Sichuan University is a comprehensive research university directly administered by the Ministry of Education of the People's Republic of China. Its academic programs span 13 broad disciplinary categories: literature, science, engineering, medicine, economics, management, law, history, philosophy, agriculture, education, the arts, and interdisciplinary studies. The university reported 37 discipline-based schools and departments, in addition to the Overseas Education College, in 2026.

Sichuan University has been included in China's national programs for developing research universities, including Project 211, Project 985, and the Double First-Class Construction. In the first Double First-Class discipline list published by the Ministry of Education, six Sichuan University disciplines were selected: mathematics, chemistry, materials science and engineering, basic medicine, stomatology, and nursing. The same six disciplines formed the university's core disciplines during the second Double First-Class construction cycle.

Undergraduate education combines disciplinary training with general education and interdisciplinary programs. The Ministry of Education reported in 2021 that Sichuan University had 64 nationally recognized first-class undergraduate courses at that time and had introduced inquiry-based, small-class teaching across much of its undergraduate curriculum. Its national programs for foundational disciplines have included training bases in mathematics, chemistry, biology, basic medicine, and Chinese language and literature. In 2025, the Ministry of Education described the university as expanding doctoral and interdisciplinary training in areas including artificial intelligence, medical technology, carbon-neutral technologies, new energy, and new materials.

Medical education is organized through the West China Medical Center, whose modern institutional lineage derives from West China Union University. Its principal teaching units include the West China School of Basic Medical Sciences and Forensic Medicine, West China School of Clinical Medicine, West China School of Stomatology, West China School of Public Health, and West China School of Pharmacy.

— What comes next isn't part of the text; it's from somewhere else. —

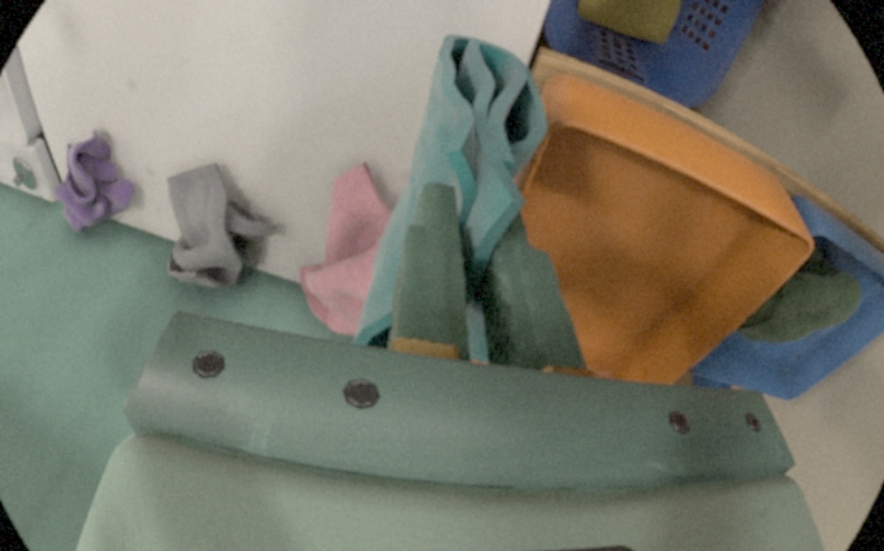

Clinical training and medical research are closely connected with the university's West China hospitals, including West China Hospital, West China Second University Hospital, West China Hospital of Stomatology, and West China Fourth Hospital.

===Research===

Sichuan University conducts research across the natural sciences, engineering, medicine, and the humanities and social sciences. In 2026, the university reported one national major science and technology infrastructure facility, 19 other national-level research platforms—including national laboratories, engineering research centers, clinical research centers, and engineering laboratories—four newly organized national research platforms, and four national research platforms in the social sciences.

National laboratories associated with the university include the National Key Laboratory of Biotherapy (生物治疗全国重点实验室), the National Key Laboratory of Oral Disease Prevention and Control (口腔疾病防治全国重点实验室), and the National Key Laboratory of Mountain River Protection and Governance (山区河流保护与治理全国重点实验室). The oral-disease laboratory originated as the State Key Laboratory of Oral Diseases, approved in 2007, and was reorganized under its present name in 2023.

Biomedical and clinical research form a substantial part of the university's research output. The West China medical institutions operate national clinical and translational research platforms in areas including oral disease, biotherapy, and clinical medicine. Engineering and physical-science research is concentrated particularly in materials, polymers, chemistry, chemical engineering, water resources, biomedical engineering, electronics, and energy technologies.

One of its research facilities is the National Major Science and Technology Infrastructure for Translational Medicine (Sichuan), a multi-site facility centered on biotherapeutic translational medicine. The project includes research infrastructure at the Huaxi Campus of West China Hospital, and associated research facilities elsewhere in Chengdu. Its clinical-research core at West China Hospital entered use in 2021, followed by the university's biotherapy translational-medicine building.

Sichuan University's Carbon Resource Neutrality integrated research platform conducts research on the conversion of waste carbon products into green materials and fuels.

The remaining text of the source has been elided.